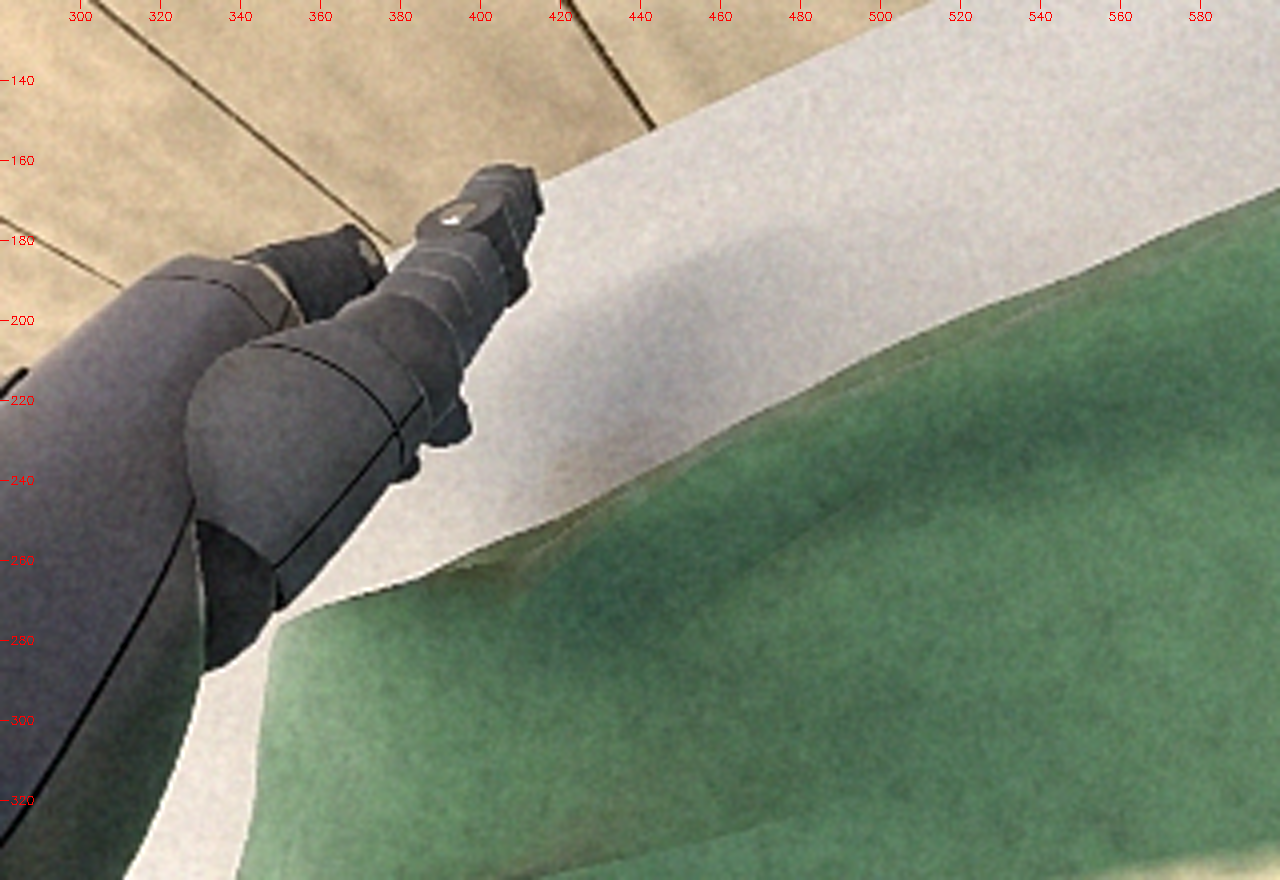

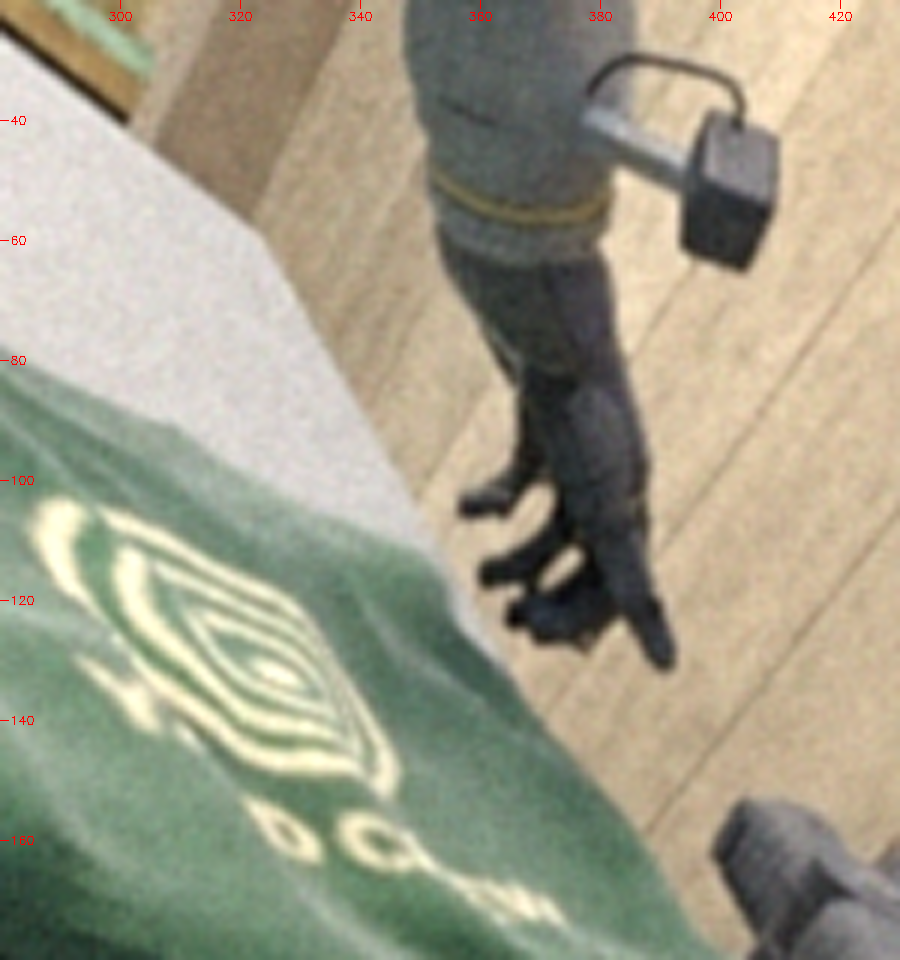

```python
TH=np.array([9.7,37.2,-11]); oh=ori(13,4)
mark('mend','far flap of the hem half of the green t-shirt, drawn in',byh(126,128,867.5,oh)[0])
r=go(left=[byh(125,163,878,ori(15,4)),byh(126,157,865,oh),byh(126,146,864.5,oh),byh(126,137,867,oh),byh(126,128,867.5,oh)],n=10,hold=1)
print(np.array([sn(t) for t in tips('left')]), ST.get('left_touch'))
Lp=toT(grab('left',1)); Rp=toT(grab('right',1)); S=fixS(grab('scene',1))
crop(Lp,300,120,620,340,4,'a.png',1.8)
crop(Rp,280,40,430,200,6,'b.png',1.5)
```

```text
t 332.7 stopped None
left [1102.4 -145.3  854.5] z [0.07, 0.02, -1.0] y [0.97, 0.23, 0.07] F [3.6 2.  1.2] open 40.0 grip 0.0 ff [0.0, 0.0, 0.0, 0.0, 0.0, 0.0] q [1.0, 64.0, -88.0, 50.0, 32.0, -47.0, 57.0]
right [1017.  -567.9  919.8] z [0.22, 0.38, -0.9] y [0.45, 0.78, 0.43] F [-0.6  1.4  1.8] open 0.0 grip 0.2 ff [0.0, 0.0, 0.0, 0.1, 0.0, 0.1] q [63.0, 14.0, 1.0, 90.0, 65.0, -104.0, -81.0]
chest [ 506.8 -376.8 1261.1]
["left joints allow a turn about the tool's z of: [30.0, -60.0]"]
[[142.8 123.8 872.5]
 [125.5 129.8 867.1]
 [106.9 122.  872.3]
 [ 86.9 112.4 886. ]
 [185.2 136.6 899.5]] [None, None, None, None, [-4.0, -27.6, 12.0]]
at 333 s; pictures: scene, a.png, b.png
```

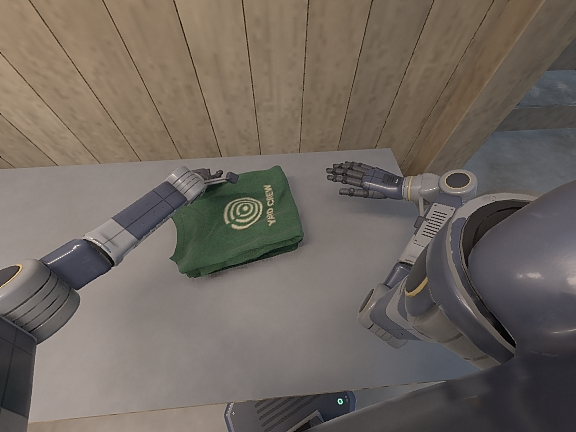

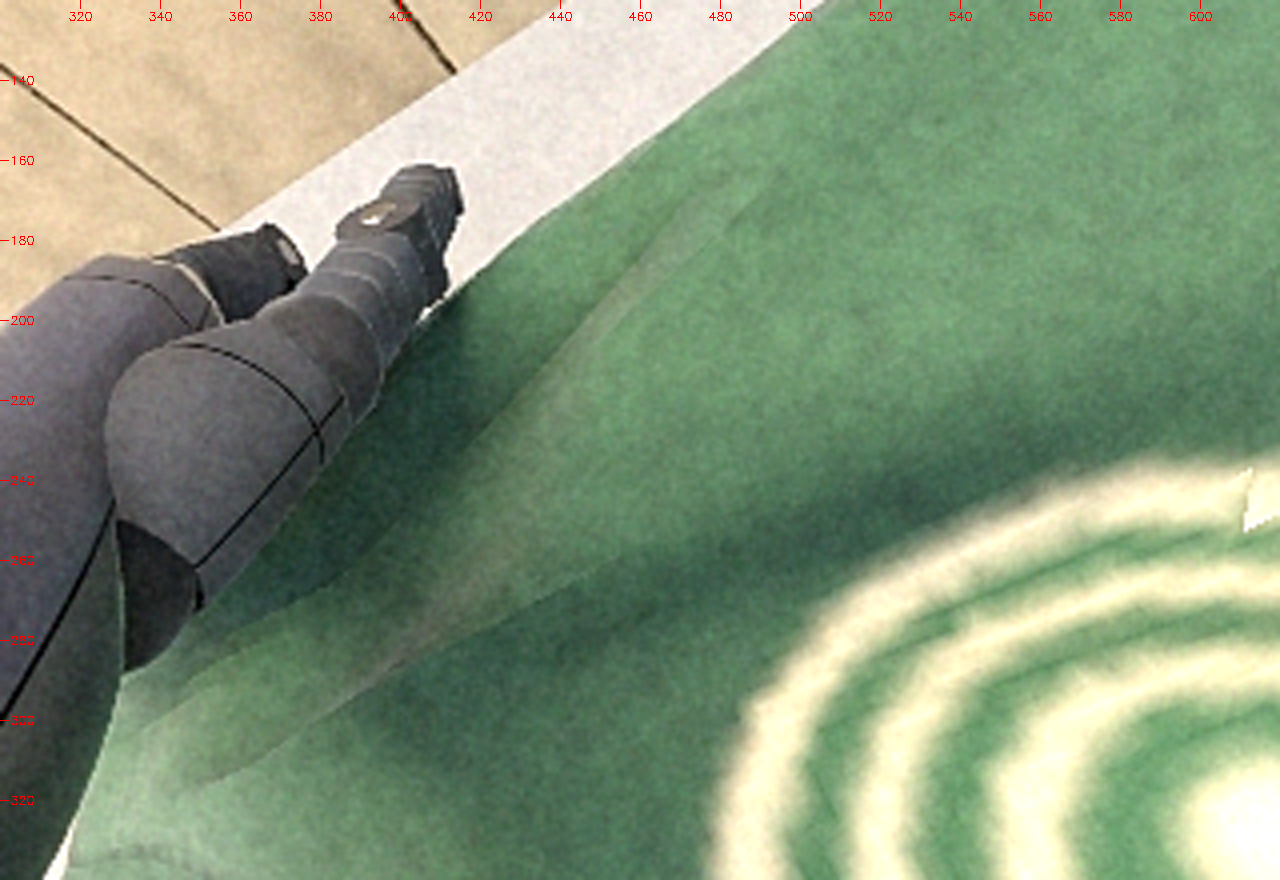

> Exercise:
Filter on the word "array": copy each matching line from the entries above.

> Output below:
TH=np.array([9.7,37.2,-11]); oh=ori(13,4)
print(np.array([sn(t) for t in tips('left')]), ST.get('left_touch'))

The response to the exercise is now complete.